This paper focuses on achieving semantic
interoperability of digital twins in relation to DTDL
implementation while relying on an ontology-based
approach supported by MS Azure DTDL. The rest of
the paper is organized as follows: Section 2 describes
the current state of digital twins, smart cities, and the
challenges of achieving semantic interoperability.
Section 3 represents the reference model presented in
the paper for building an interoperable system of
systems supporting the implementation of smart cities
and digital twins. Section 4 uses the reference model as
a guide to demonstrate a framework for achieving
semantic interoperability in digital twins of smart
cities. Section 5 proposes future research ideas to
improve the interoperability. To conclude, Section 6
summarizes the key points of the article.
2 Background
2.1 Digital twins and smart cities
A digital twin is a virtual copy of a physical system,
which can be designed, tested, manufactured, and
applied in a virtual environment. It is a set of virtual
information constructs that are designed to fully
describe a potential or existing physical manufactured
product. In simpler terms, it is a digital representation
of a physical object that contains all the attributes and
behaviors of the real-life object through modeling and
data.
A smart city is a city that uses advanced
technologies, such as the Internet of Things (IoT),
artificial intelligence (AI), and data analytics, to
improve the quality of life for its citizens, enhance
sustainability, and optimize urban services. In the
context of the paper, a smart city is conceptualized as
a digital twin that includes the infrastructure, human
dynamics, spatial and temporal information flow, and
physical and virtual connectivity of a city.

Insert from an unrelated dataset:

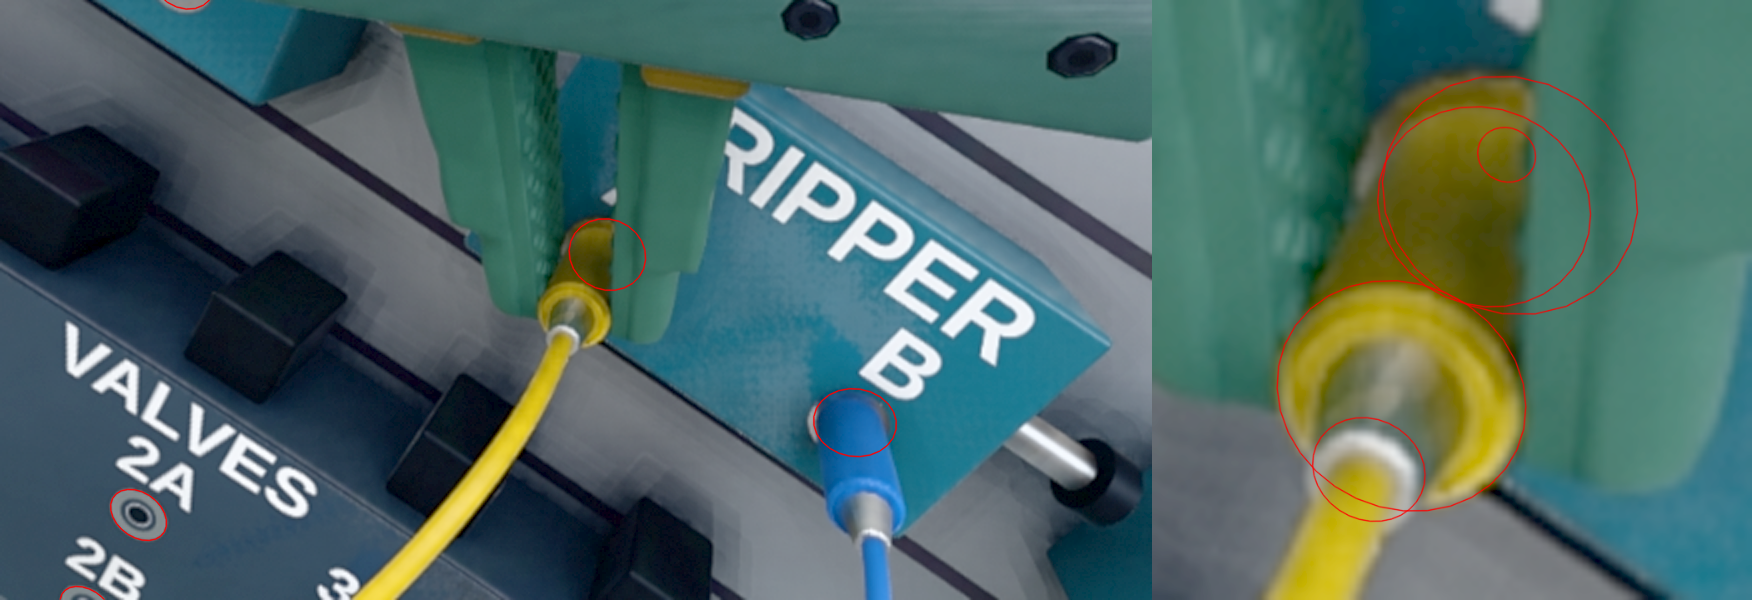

According to Du et al (Du et al., 2020), using a
digital twin model to collect cognitive data and analyze
cognitive patterns under different information cues to
create a personalized information system that reduces
the risk of cognitive overload for people in a smart city.

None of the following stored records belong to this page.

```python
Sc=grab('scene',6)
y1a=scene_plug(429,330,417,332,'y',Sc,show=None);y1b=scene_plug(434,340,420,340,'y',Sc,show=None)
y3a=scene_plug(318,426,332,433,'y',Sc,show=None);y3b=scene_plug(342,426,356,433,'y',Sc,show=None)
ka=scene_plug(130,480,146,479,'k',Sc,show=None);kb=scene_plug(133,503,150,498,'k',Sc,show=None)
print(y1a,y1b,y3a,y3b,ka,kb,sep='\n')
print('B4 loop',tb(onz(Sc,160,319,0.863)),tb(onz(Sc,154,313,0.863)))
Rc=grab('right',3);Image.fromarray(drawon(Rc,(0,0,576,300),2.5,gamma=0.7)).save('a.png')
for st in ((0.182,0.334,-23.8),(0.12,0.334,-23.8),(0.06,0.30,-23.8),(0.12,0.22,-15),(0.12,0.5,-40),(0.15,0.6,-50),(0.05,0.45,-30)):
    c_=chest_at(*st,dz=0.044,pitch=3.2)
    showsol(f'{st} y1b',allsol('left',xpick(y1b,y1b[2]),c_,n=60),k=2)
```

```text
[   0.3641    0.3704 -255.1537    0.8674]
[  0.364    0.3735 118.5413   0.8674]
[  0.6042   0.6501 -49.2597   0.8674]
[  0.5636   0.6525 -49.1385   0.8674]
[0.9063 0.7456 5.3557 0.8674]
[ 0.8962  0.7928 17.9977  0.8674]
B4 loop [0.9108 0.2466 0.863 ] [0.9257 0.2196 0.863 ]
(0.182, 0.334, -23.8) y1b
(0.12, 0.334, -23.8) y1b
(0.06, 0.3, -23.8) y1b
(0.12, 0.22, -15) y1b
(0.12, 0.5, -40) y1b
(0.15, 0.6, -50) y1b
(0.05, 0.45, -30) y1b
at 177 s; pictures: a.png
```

The personalized information system will tailor
information based on the cognitive digital twin model
of each person. This model will tell the system what
information format to use, when to use it, and how to
use it. This will make information delivery in a smart
city more efficient and effective, making life better for
the people who live there and making the most of urban
services. So, the digital twin makes a smart city better
by making it possible to create a personalized
information system that reduces mental overload and
improves the way information is delivered.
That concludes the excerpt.